Most mammals do. It is a hardwired instinct which is buried deep in the meat between our ears. Some common ancestor survived because they lept out of the way when they saw something slithering towards them in a cave. That genetic memory got passed down, amplified, and burned into our genome. It expresses itself in a complex pattern in the brain which keeps us safe from snakes. Every time we catch a specific movement out of the corner of our eye, we honour the memory of our progenitor.
All animals have this instinct. Even the humble honeybee. For generations, beekeepers have passed on a series of truths about their hives. Some border on superstition and are little more than ritual. But one is... curious. Beekeepers dress in white. Look back through any book of mediaeval illustrations and you'll see the apiarists in gleaming bleached cloth. Why is that?
Try approaching a beehive while dressed in black. Do you know what will happen? The bees will get agitated and swarm. Then they will attack you. They will treat a black-clad figure as a mortal threat to the hive and attack mercilessly. It drives their tiny brains insane. Every resource of the hive will be turned against you. So beekeepers wear white and the bees remain calm.
OK, but why is that? Perhaps the bees are afraid of bears? A grizzly can devastate a hive in moments. It makes sense that ancient bee ancestors would only survive to reproduce if they feared darkly coloured bipeds ambling towards their hive. Yes, that's the most likely explanation. Bees are still paranoid about pre-historic bears coming to steal their honey.
We don't need to guess, of course. We have SCIENCE!
I loaded the bee's brain into the computer. That makes it sound like I shoved an old-fashioned USB stick into a port. Let me explain. Take one bee. Fire a high precision laser at its head. Burn off the carapace until you get to the brain. Use an even more precise laser to scan every neuron. Bounce that laser back and forth until you have a complete map of the brain stored in your computer.

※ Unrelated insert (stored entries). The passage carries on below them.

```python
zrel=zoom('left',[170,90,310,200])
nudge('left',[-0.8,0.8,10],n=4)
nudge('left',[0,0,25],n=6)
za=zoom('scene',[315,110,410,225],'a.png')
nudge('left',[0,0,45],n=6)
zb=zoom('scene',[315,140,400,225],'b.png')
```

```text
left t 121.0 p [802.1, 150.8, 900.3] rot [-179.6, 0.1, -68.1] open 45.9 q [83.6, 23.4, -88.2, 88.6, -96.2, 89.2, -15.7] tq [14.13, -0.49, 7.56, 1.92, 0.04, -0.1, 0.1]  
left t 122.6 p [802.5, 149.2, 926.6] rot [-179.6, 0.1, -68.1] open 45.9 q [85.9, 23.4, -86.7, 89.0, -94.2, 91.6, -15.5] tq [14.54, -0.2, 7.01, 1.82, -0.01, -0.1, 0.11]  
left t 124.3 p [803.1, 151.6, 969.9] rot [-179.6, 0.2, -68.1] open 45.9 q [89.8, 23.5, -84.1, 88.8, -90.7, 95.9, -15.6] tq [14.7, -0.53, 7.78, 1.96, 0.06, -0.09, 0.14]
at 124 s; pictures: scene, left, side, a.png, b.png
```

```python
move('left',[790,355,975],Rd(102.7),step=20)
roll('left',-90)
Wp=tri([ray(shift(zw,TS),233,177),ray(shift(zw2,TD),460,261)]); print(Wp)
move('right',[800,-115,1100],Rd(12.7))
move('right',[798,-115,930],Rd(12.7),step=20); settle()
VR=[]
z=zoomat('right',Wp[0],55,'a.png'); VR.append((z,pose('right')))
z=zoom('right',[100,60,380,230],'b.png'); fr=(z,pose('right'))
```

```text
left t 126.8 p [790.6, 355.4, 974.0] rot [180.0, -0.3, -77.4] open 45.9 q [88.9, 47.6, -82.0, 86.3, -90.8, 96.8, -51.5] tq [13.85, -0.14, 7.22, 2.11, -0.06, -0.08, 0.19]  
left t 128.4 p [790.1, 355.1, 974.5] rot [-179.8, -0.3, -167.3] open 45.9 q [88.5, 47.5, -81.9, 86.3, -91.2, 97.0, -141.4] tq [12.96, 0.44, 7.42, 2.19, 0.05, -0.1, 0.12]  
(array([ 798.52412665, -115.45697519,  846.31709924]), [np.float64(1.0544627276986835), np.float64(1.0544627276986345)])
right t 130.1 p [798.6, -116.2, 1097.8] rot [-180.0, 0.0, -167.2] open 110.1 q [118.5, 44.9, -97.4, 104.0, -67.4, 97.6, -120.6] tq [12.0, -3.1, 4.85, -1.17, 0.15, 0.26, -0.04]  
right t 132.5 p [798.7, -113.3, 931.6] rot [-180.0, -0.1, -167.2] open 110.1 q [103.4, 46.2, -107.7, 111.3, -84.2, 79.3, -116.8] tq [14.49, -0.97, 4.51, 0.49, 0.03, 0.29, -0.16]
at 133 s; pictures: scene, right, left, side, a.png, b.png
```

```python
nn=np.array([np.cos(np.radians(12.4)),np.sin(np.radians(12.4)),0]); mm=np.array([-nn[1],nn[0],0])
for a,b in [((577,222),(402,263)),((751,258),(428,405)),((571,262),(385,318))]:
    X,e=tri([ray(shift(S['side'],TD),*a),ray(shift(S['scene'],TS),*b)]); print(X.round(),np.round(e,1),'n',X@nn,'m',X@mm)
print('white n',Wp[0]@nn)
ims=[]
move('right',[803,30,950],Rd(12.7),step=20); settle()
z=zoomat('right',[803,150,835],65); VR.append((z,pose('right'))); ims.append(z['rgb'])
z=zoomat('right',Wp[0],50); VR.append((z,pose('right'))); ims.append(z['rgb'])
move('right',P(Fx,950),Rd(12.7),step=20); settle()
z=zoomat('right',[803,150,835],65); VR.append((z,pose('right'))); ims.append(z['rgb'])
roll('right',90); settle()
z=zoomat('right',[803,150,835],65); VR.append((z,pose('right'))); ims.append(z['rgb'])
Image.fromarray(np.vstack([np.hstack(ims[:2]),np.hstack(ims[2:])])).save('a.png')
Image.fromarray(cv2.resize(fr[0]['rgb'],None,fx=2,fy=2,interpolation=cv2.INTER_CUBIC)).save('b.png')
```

Now repeat for several thousand bees until you have a statistically average bee brain. Run a few thousand simulations on it to ensure that it is a coherent neural image and you're done! Well, OK, now you need to find a machine which can simulate trillions of neural connections in real-time. But other than that, it's pretty simple. You now have a virtual bee to torture.
Look, animal experiments are unethical. I get that. And I didn't want the Animal Liberation Front blowing up my lab! So this is why I used simulations. It's perfectly ethical. There's nothing wrong with wanting to cause immense amounts of pain and suffering to a virtual insect. I performed acts of unspeakable cruelty to the bee and then hit Control-Z. Harm undone. No (living) bees were harmed in the making of this movie, right?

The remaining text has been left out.